Het is een beetje vreemd dat Ouweneel na de hoofdstukken over geschiedenis, maaltechniek en recreatie opnieuw over de historie van de Kinderdijkse molens gaat vertellen. Alleen komen dit keer alle negentien molens afzonderlijk aan bod. Bovendien geeft de schrijver nu meer dan alleen historische informatie, ook weetjes over eigenaars, architectuur en afmetingen passeren de revue.
Toch raakt Ouweneel uiteindelijk wat verstrikt in opsommerigheid. Vooral als hij „de overige 22 polder- en korenmolens in de West-Alblasserwaard” aan de orde stelt. Bij de zoveelste spanwijdte en restauratie denk je onwillekeurig: Het zal allemaal wel. Dat neemt niet weg dat degene die snel de achtergronden van een bepaalde molen in het Kinderdijkse gebied wil weten, met het boekje uitstekend uit de voeten kan.
Goede tips
Voor wie de houten wachters in levenden lijve wil ervaren, biedt het werkje een aantal goede tips.
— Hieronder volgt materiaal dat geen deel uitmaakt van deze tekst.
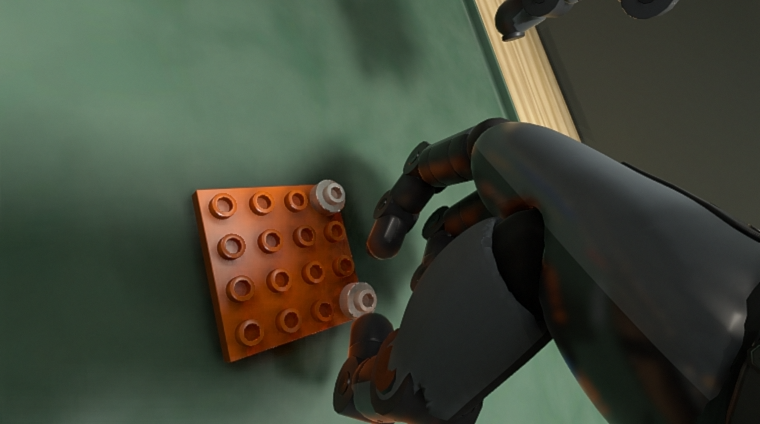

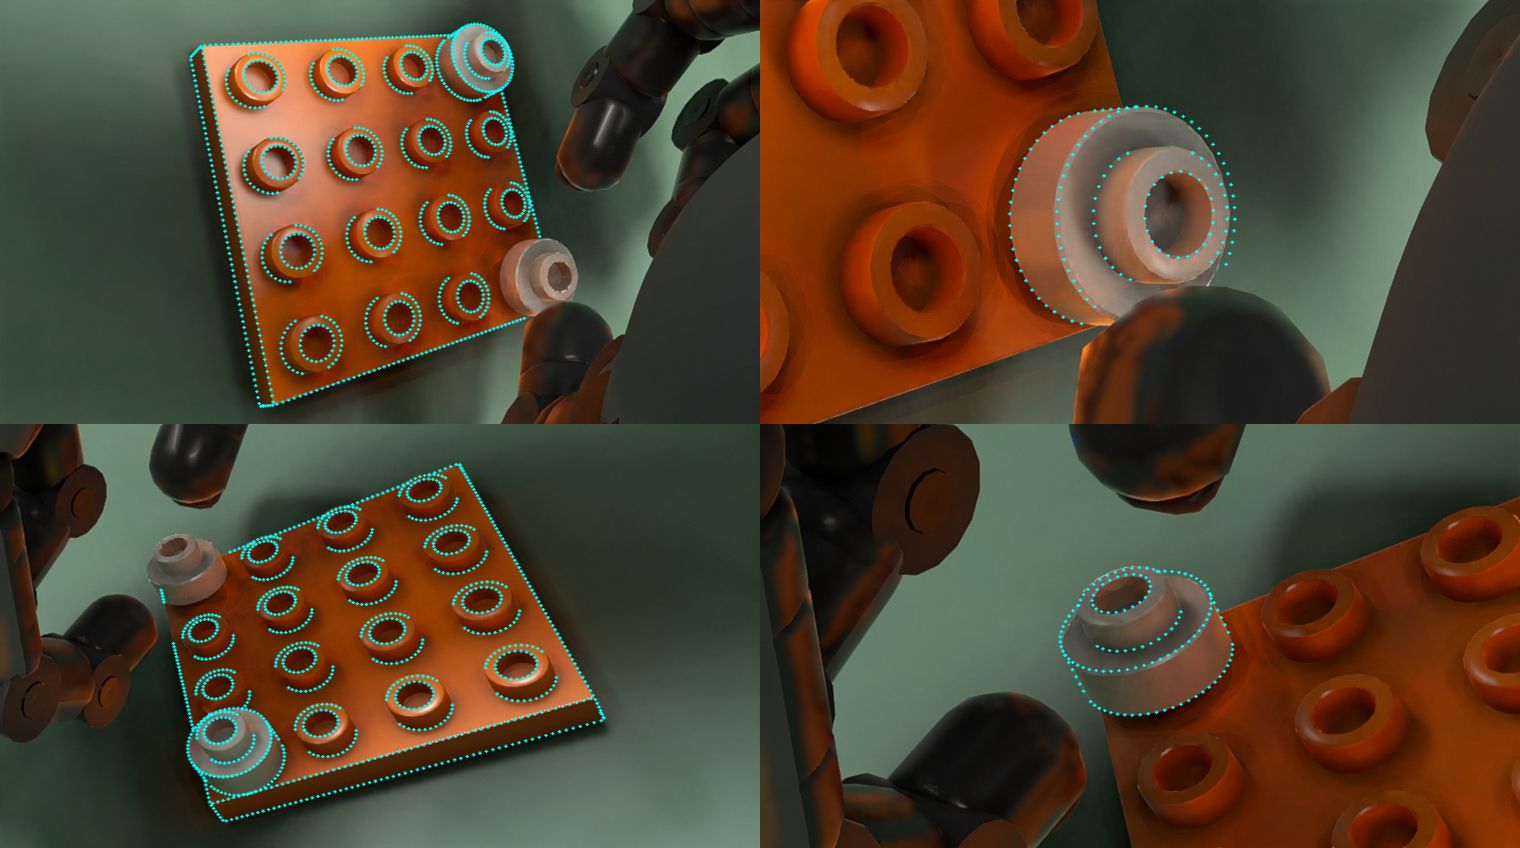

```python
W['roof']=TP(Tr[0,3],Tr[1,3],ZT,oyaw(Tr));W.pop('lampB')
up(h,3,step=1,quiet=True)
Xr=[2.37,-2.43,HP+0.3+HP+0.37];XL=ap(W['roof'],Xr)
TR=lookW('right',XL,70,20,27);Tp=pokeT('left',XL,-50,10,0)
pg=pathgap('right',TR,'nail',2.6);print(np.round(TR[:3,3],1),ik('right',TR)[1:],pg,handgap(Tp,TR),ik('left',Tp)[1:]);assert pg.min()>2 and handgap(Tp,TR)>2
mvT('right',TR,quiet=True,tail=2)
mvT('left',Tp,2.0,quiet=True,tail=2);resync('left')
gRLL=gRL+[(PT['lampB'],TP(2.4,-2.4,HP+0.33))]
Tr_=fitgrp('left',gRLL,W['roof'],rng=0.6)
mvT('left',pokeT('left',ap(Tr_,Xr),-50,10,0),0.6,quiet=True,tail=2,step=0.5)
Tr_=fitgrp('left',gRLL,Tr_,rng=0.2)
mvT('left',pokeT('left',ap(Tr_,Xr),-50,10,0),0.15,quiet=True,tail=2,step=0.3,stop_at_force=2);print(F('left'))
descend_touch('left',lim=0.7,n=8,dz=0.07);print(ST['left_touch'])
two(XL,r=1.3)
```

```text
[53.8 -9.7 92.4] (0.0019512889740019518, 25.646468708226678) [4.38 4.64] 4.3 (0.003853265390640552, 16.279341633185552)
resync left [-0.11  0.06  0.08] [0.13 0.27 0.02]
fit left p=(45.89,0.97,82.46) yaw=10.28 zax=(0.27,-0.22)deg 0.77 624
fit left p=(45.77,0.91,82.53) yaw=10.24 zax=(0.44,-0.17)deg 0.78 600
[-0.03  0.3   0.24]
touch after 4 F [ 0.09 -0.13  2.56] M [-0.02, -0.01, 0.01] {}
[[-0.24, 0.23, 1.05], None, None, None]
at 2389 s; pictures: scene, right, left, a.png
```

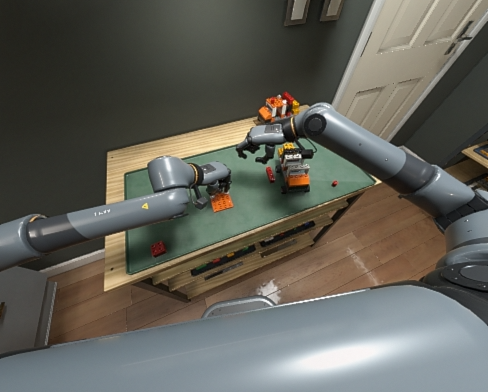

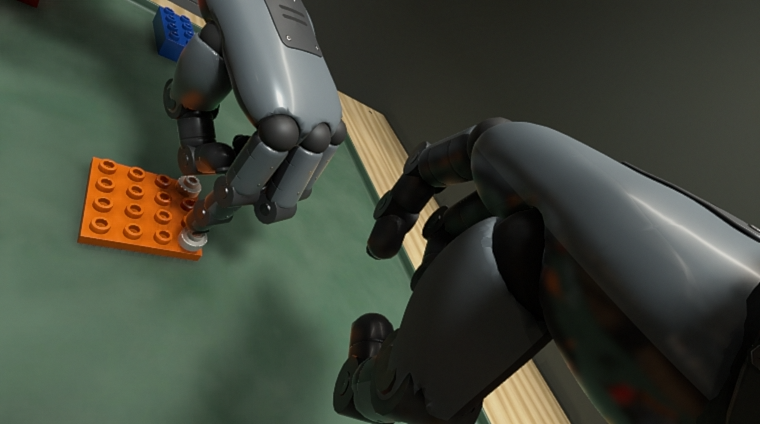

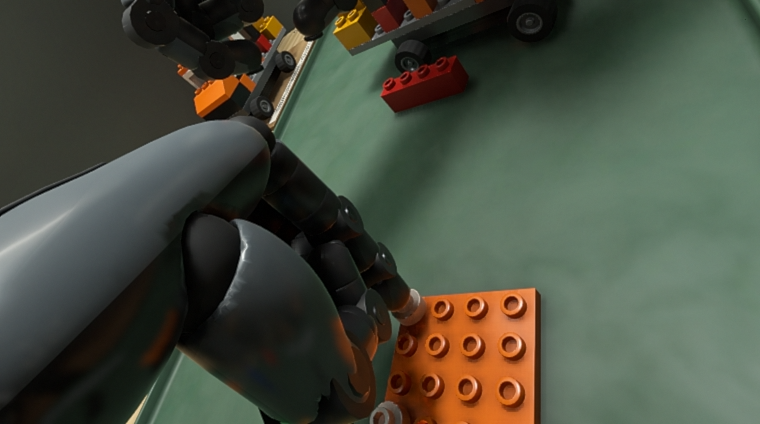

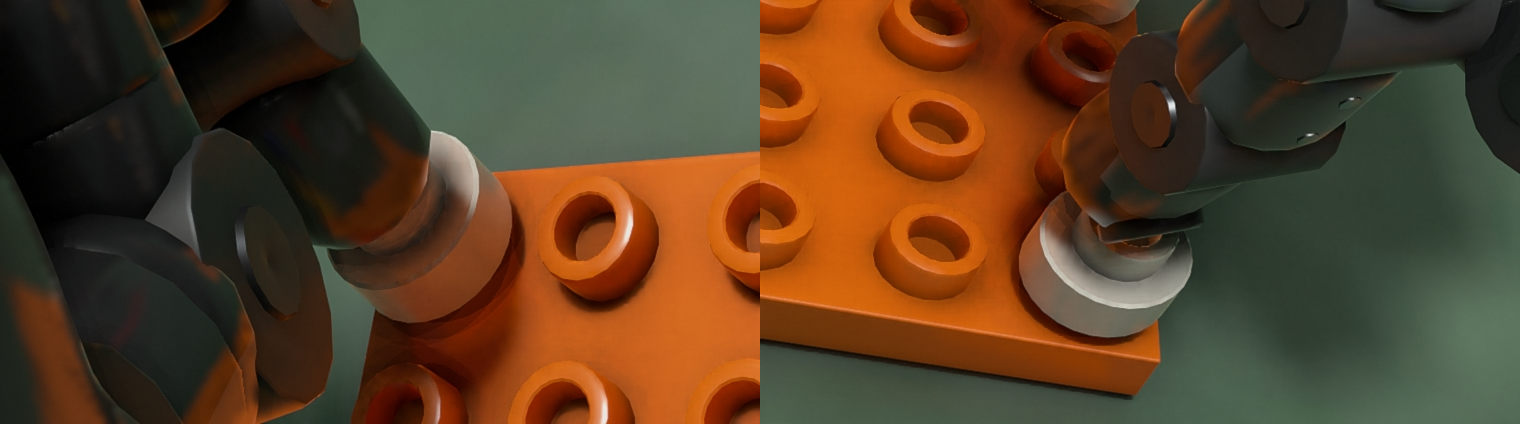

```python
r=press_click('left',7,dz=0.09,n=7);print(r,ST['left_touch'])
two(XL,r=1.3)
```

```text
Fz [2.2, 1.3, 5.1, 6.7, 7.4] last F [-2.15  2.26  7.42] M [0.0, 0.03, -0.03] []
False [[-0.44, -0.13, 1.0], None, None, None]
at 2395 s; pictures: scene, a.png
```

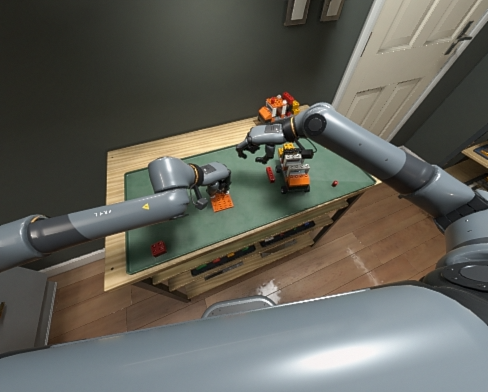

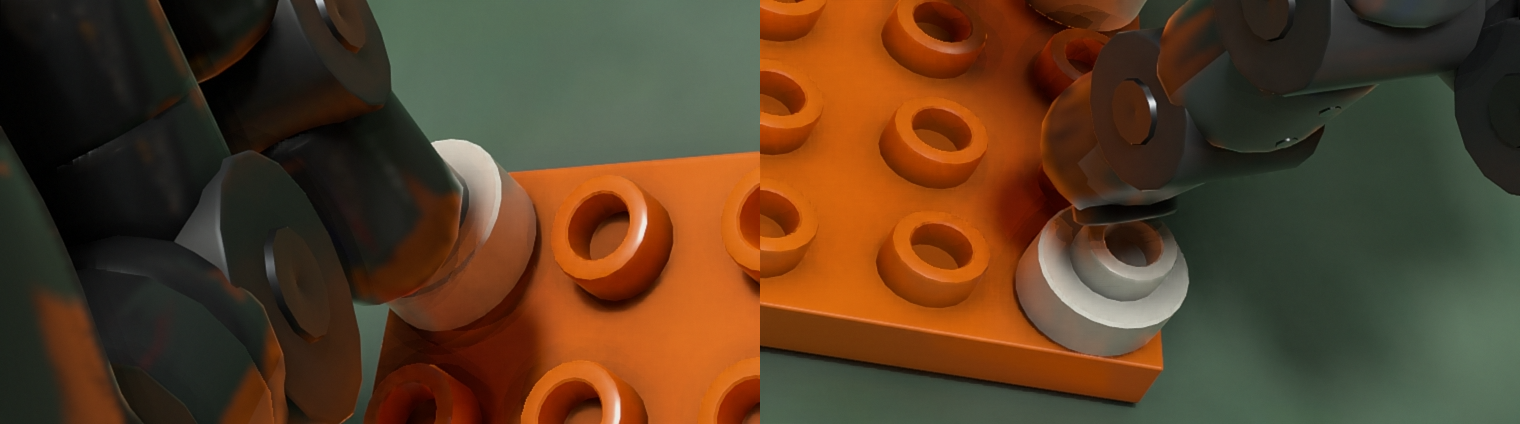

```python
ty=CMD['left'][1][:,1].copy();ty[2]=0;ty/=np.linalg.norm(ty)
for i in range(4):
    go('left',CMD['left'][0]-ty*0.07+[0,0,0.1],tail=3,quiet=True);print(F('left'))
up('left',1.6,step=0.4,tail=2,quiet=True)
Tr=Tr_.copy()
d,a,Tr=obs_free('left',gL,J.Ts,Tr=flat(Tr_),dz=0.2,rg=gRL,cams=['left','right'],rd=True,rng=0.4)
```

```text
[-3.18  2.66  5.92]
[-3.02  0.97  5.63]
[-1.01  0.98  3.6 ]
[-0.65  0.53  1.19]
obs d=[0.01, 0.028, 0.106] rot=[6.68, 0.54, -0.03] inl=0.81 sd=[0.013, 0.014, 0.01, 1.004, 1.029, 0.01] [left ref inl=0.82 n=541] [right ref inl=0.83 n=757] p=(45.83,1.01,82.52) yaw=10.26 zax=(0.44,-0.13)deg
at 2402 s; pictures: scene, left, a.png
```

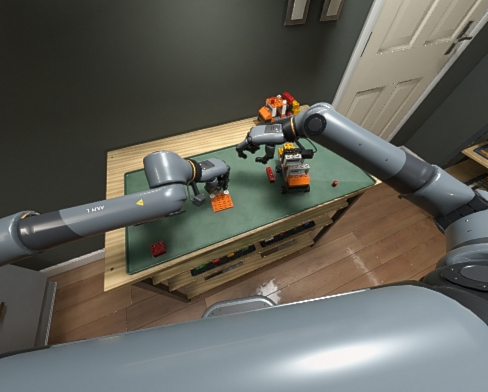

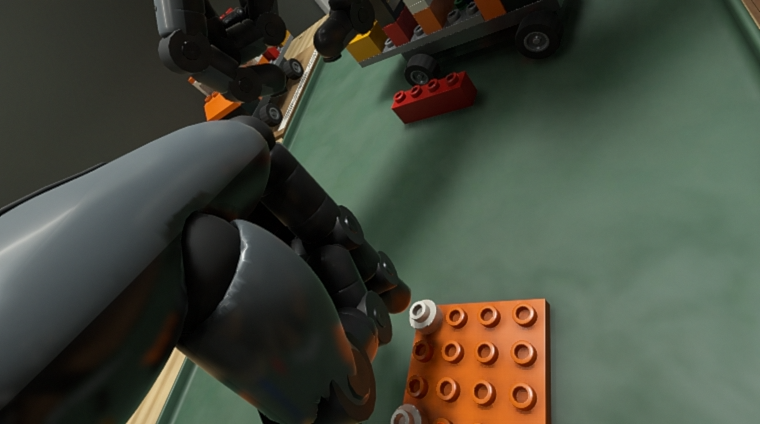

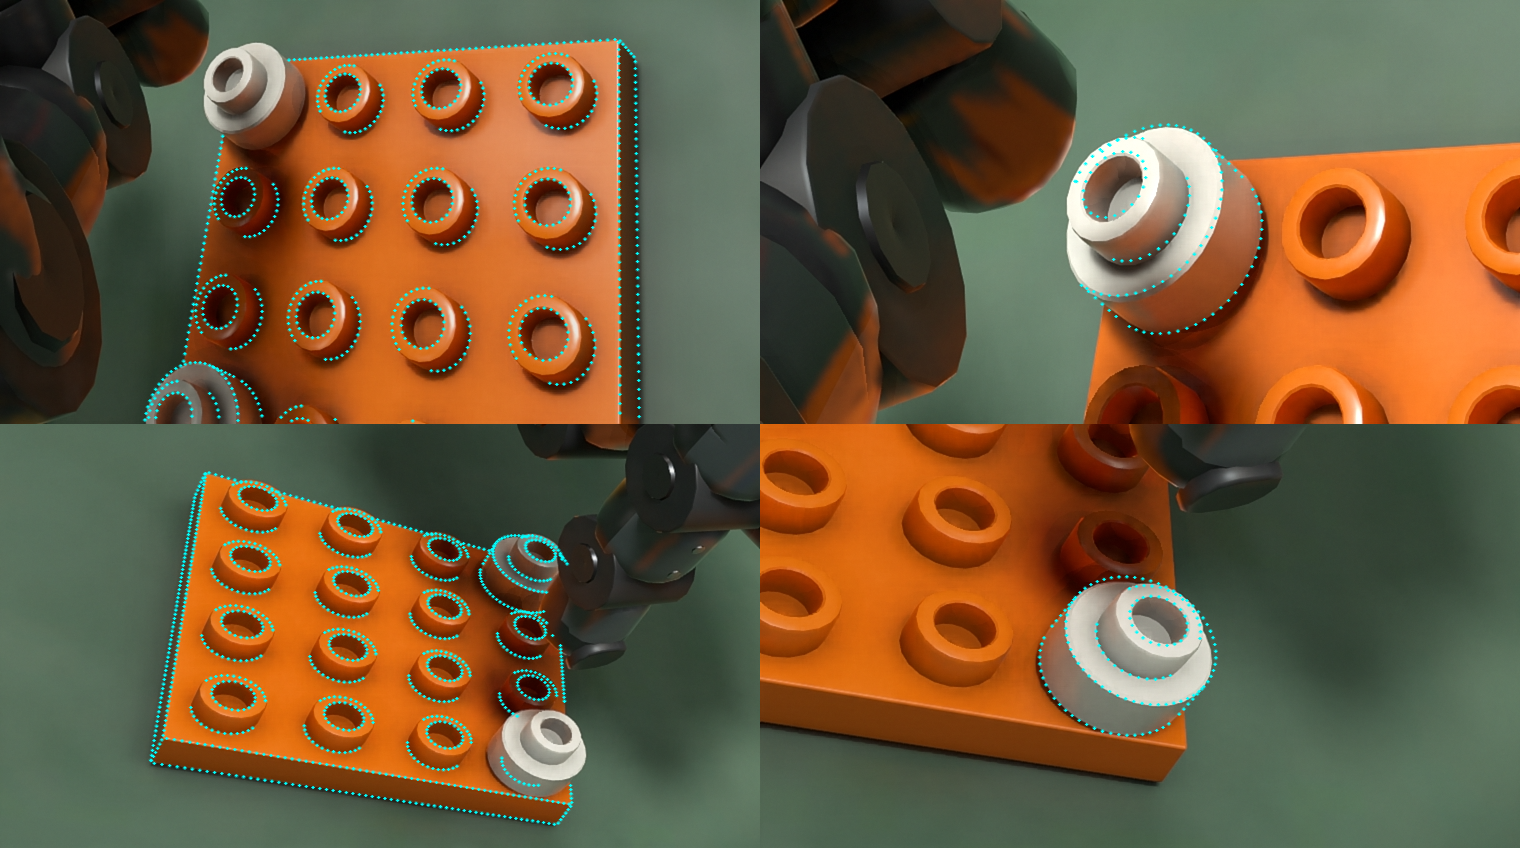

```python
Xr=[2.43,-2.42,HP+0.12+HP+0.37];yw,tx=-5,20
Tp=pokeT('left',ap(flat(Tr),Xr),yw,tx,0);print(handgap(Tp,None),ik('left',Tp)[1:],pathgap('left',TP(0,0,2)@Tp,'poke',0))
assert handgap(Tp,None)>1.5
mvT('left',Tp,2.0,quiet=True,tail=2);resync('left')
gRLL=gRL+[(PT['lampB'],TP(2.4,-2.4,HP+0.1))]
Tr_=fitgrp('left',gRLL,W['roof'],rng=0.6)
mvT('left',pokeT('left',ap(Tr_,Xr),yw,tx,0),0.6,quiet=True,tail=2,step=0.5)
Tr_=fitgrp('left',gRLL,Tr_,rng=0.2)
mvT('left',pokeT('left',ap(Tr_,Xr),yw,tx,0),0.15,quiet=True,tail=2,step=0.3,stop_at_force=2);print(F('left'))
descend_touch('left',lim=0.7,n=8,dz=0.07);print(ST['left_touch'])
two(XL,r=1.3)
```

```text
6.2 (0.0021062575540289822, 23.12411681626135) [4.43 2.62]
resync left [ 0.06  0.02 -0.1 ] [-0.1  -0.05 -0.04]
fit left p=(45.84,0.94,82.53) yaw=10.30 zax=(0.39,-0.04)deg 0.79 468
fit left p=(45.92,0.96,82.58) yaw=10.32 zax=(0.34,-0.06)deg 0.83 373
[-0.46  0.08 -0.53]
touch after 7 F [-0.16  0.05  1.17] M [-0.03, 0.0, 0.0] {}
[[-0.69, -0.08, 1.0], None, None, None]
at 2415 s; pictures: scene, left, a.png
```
Helaas staan die wel wat verstopt in het geheel van de 58 bladzijden. Allereerst is de tweede Nederwaard-molen van 1 april tot 1 oktober dagelijks tegen betaling te bezichtigen. Verder draaien vanaf 1956 op iedere zaterdagmiddag in juli en augustus de wieken van alle Kinderdijkse molens tegelijkertijd. Meestal draaien ze iedere eerste zaterdagmiddag van de maand sowieso. Op Koninginnedag en Nationale Molendag (in mei) draaien de wieken de hele dag. Dat geldt ook voor de Open Monumentendag in september. Logisch, want de Kinderdijkse molens zijn niet alleen nationaal monument, ze prijken sinds 1997 zelfs op de Werelderfgoedlijst van de Unesco.